Having picked up the rights from StudioCanal earlier in the year, Fox is beginning to show renewed interest in the dormant reboot, with The Hollywood Reporter today bringing word that Neil Cross has enlisted to pen the script. Best known for his work across Luther and Doctor Who, Cross’s addition is the first positive sign to come out of the studio’s project for some time, and it’s understood that Fox is hoping to jump-start Escape From New York in a similar vein to its now-established Planet of the Apes franchise.

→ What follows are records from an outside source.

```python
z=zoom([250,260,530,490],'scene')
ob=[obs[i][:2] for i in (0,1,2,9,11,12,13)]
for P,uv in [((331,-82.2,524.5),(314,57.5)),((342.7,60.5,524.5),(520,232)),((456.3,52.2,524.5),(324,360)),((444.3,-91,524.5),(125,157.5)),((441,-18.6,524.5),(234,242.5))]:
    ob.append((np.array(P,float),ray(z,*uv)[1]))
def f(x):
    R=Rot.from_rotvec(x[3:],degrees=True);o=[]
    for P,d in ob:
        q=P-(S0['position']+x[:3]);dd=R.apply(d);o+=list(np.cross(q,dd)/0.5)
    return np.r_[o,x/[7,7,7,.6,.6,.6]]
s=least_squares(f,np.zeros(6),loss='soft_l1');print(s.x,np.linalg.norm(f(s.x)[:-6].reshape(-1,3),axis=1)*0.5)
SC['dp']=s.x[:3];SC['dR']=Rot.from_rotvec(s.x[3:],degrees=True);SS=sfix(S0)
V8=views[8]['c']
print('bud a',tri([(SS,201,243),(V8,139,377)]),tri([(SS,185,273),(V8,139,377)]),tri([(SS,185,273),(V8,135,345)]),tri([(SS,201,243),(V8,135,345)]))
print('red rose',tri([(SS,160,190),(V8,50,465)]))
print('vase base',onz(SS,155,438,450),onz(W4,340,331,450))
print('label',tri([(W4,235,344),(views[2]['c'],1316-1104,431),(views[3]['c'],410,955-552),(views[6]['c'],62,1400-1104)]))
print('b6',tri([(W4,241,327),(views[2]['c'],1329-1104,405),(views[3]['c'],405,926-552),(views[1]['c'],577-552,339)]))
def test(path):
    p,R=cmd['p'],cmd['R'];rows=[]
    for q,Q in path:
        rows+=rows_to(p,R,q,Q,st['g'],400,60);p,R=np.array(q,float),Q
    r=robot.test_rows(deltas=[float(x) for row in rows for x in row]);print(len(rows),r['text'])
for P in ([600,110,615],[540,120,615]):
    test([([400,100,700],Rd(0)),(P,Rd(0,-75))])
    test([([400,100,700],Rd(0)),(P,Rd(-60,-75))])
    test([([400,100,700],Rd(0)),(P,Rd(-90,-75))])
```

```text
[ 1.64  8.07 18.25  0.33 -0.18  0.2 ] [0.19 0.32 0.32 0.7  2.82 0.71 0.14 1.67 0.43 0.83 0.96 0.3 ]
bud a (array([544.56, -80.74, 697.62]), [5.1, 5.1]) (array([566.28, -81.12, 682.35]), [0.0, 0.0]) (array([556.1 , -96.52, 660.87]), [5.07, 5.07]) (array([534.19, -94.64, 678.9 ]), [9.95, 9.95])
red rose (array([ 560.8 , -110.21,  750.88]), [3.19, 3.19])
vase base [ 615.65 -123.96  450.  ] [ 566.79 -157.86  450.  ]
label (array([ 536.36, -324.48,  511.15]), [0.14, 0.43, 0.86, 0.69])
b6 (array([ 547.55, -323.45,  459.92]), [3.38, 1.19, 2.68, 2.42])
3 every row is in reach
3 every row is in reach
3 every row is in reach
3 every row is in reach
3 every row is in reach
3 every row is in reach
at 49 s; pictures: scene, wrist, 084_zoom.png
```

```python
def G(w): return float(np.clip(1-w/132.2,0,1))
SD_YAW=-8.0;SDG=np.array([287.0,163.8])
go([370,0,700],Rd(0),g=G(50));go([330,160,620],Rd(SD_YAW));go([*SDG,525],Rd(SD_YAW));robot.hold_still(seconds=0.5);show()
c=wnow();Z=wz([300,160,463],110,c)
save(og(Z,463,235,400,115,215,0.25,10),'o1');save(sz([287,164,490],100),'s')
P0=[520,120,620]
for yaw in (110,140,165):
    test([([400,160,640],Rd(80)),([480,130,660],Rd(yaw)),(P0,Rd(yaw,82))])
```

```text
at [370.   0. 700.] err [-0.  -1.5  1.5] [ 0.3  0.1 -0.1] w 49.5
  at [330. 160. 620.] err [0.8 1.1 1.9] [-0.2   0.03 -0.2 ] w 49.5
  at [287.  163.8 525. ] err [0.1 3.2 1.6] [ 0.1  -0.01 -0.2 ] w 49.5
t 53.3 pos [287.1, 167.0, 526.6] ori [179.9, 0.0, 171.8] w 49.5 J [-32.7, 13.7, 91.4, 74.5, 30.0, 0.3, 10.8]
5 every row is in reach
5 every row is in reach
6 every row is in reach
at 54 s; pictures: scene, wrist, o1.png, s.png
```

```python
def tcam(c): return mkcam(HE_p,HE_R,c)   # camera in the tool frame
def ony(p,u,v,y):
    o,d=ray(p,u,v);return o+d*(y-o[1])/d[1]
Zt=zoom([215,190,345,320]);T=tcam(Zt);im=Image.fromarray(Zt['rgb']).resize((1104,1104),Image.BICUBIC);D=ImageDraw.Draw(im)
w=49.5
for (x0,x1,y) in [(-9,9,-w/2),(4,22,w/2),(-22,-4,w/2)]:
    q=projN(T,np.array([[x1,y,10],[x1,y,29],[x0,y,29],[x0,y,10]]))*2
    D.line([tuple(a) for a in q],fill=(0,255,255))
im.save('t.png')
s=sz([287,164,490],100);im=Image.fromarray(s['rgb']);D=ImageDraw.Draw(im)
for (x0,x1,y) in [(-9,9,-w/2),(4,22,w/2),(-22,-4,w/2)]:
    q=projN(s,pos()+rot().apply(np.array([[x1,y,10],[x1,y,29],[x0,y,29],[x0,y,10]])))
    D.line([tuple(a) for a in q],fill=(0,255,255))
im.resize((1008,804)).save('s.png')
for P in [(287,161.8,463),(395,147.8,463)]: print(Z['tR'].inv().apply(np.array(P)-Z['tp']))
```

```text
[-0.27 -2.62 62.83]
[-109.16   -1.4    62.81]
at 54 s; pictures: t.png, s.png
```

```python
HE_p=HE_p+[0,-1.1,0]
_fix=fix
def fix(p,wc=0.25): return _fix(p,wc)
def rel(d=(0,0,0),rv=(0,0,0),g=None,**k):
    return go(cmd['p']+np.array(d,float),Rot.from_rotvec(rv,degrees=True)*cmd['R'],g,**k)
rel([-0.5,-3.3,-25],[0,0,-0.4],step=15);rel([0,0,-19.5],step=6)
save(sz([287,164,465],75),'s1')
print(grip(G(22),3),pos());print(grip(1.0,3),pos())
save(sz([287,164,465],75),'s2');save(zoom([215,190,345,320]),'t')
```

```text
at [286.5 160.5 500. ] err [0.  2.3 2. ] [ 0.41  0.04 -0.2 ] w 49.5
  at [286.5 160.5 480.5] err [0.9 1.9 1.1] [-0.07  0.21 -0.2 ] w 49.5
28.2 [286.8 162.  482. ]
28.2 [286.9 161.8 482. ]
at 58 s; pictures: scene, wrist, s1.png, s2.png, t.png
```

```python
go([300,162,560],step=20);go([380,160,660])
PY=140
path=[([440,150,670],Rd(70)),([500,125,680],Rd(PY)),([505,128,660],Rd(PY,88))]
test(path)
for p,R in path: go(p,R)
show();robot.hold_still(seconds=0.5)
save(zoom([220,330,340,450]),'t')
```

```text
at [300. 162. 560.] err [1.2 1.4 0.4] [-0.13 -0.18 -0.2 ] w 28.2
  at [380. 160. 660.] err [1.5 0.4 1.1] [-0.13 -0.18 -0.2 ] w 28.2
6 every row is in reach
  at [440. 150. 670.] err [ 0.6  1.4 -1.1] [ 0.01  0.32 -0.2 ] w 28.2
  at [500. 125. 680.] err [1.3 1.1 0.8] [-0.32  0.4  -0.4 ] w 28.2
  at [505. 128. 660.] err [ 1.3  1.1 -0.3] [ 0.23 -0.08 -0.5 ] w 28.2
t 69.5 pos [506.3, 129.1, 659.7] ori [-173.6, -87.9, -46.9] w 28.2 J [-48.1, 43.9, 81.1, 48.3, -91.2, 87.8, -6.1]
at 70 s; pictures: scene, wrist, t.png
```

According to the outlet, Cross will largely be taking the concept for the remake back to the drawing board, merely cherry-picking the best elements found in past scripts by Gary Whitta (Book of Eli) and Ken Nolan (Black Hawk Down), who both left the flailing feature shortly after their contribution. Said to be adopting a similar back-to-basics approach as Rocksteady’s revered Arkham series, producer Joel Silver was quoted in 2014 stating that:

There was a video game that came out a few years ago called Arkham City, which shows how when Gotham became this kind of walled prison. And they never deal with that in the story of Escape from New York, so part of our idea was to kind of see how the city became this walled prison and how the Snake Plissken character was a hero and how he became not looked at as a hero.

John Carpenter, director of the 1981 original, is attached to executive produce 20th Century Fox’s modern take on Escape From New York, though it’ll be some time yet before we see any tangible signs of Cross’ work.